Odd mammal hints at evolutionary origin of sex determination.

Everyone knows that the duck-billed platypus is pretty strange. But it seems this mammal's eccentricities extend beyond its famous bill, and habit of laying eggs, to the way its genes determine sex.

Not content with one pair of sex chromosomes, the platypus (Ornithorhynchus anatinus) has five. This is the largest number found in mammals so far, and also hints that the sex determination systems of birds and mammals may be linked.

The platypus is native to Australia, and belongs to a primitive group of mammals called the monotremes, along with only two other surviving species: the long-beaked and short-beaked echidnas.

Monotremes were the first group to branch off after mammals evolved 210 million years ago. Their egg-laying shares a common origin with birds and reptiles, although the bill is thought to have evolved independently.

Chromosome chain

Mammals are pretty boring when it comes to sex chromosomes. The platypus is a huge exception.
Steve Rozen
Whitehead Institute for Biomedical Research
The platypus has 26 pairs of chromosomes in total, compared with the 23 pairs present in humans. But researchers had long been confused about which ones are autosomal (inherited equally by males and females), and which ones determine sex.

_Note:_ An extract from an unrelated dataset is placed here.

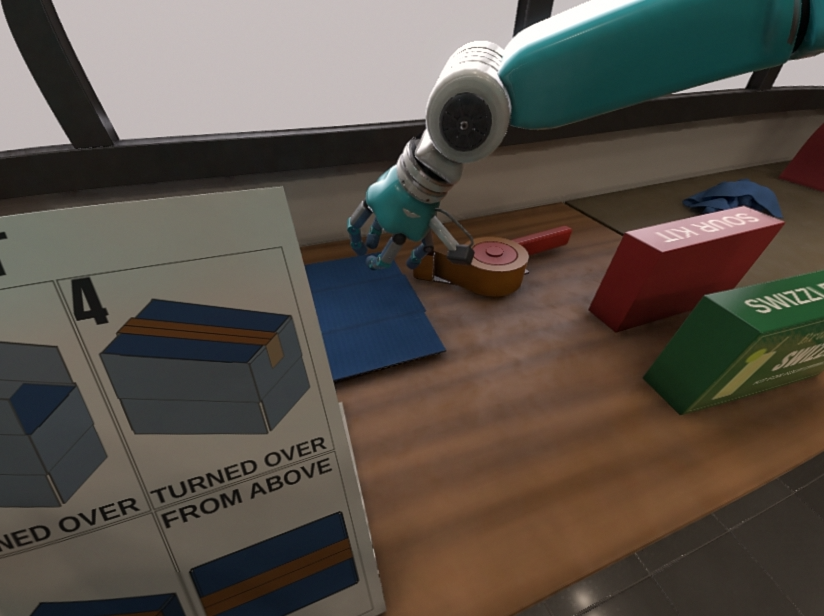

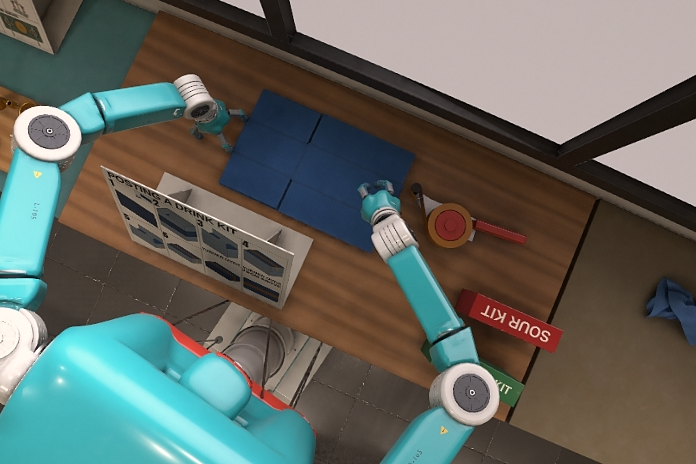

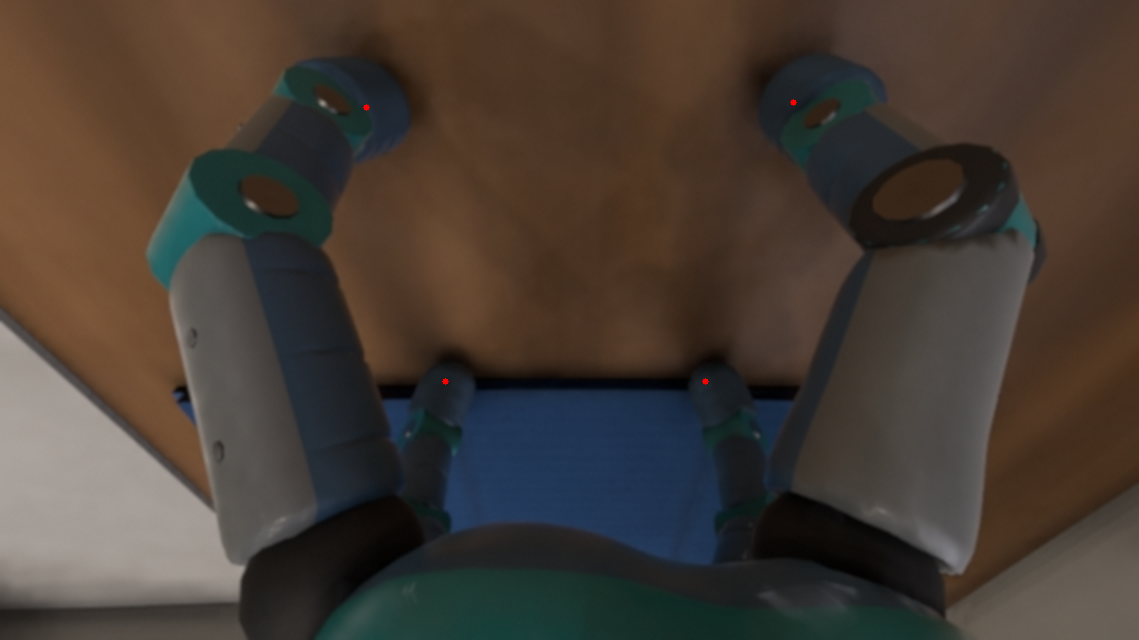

Frank Grützner of the Australian National University in Canberra and his colleagues used fluorescent tags to study the animal's chromosomes. They were amazed to find that five separate pairs, which join together in a chain during cell division, determine an individual's sex.

"Mammals are pretty boring when it comes to sex chromosomes," says geneticist Steve Rozen of the Whitehead Institute for Biomedical Research in Cambridge, Massachusetts. "The platypus is a huge exception."

Like a bird

In humans, sex is determined by one pair of chromosomes: a woman has two X chromosomes, and a male has an X and a Y. One of the platypus's sex chromosome pairs contains units similar to these, but another resembles the ZZ/ZW sex chromosome system found in birds.

Bird and mammal sex chromosomes both evolved from autosomal chromosomes. But they evolved from different pairs in the two classes, so scientists had believed the systems arose separately.

But because the platypus system contains elements of both, it is possible that the two systems are related. The result "challenges the accepted view that mammal and bird sex chromosomes evolved independently", the researchers report online in Nature1. They now plan to study the two echidna species to see if they use the same system.

So what is the advantage of having so many sex chromosomes? "It's hard to speculate on how that could have evolved," says Rozen. Grützner's colleague Willem Rens from the University of Cambridge, UK, says he has an idea, but isn't ready to discuss it yet. The team's next findings are scheduled to appear in the Proceedings of the National Academy of Sciences.

References

  1. Grutzner F., et al. Nature, doi:10.1038/nature03021 (2004).